“Sleep disorders are one of the most common problems of modern man. The main reason is non-compliance with circadian rhythms or the so-called “social jet lag.”
Oku.AzAs reported by Gazeta.ru, Russian doctor of medical sciences, neurologist Alexey Danilov, spoke about this.
According to him, the fact that people sleep at different times, eat a large dinner at night and spend less time outdoors has a negative impact on health and on the mechanisms that regulate the sleep-wake cycle.
“As a result, appetite and digestion are altered, there is an alteration in the secretion of hormones, which leads to feeling unwell and reducing work capacity,” explained the expert.
The doctor emphasized that there are also emotional-cognitive approaches that cause sleep disturbances; It is regret for the past, worry for the future, and lack of gratitude for the present.
30 minute rule
The doctor said that as a result of restless sleep, a chronic disease can worsen or start a new disease, the starting point can be high blood pressure, diabetes and even oncological diseases.
“That is why it is extremely important to pay attention to the dangerous signals of the body and take timely measures.

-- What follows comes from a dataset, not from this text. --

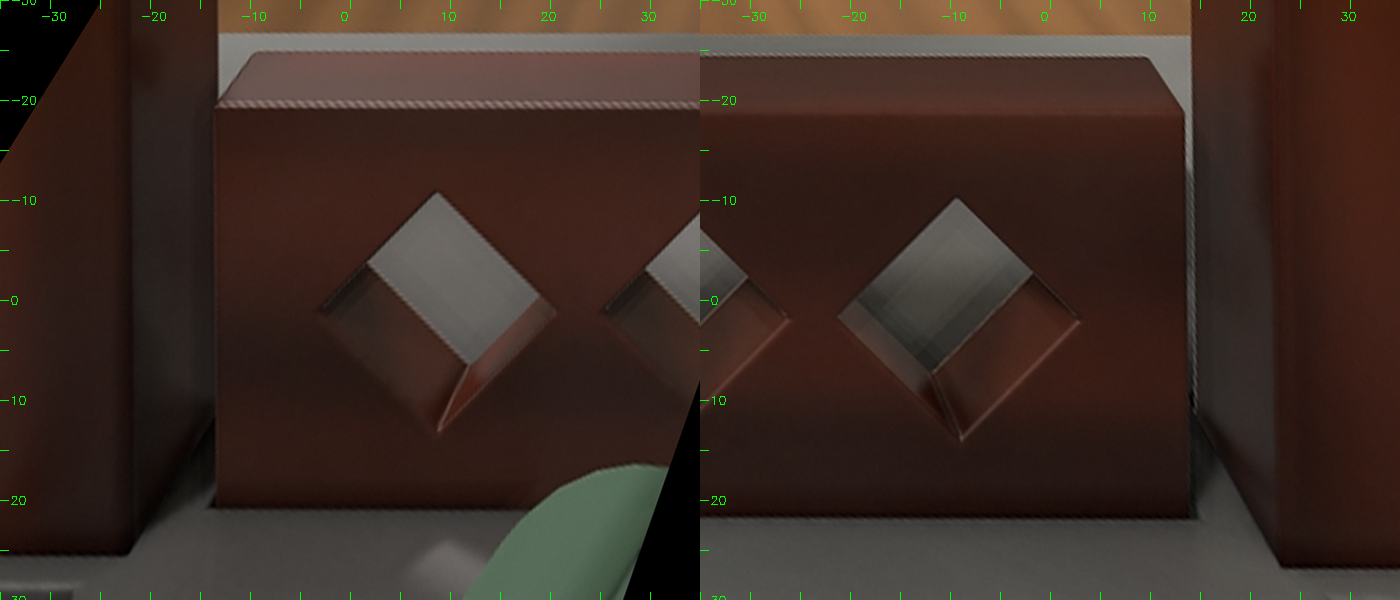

The “30-minute rule” will help in this matter: a person cannot fall asleep within 30 minutes; he wakes up more than 30 minutes earlier the doorbell rings; you remain in bed for more than 30 minutes after waking up, if one or all three symptoms are detected, first of all you must take care of the normalization of sleep and wakefulness,” the doctor stressed.
The expert said that the main rule is to go to bed before 11:00 p.m.
“In addition, it is important to include these rituals in the daily routine: physical activity that is not necessarily exhausting; a daily walk in the fresh air is best; an early light dinner; evening meditation (instead of watching television); sunset and sunrise simulators; aromatherapy.”
Eating habits
A consistent meal schedule helps maintain circadian rhythms, which facilitates the process of falling asleep and improves sleep quality.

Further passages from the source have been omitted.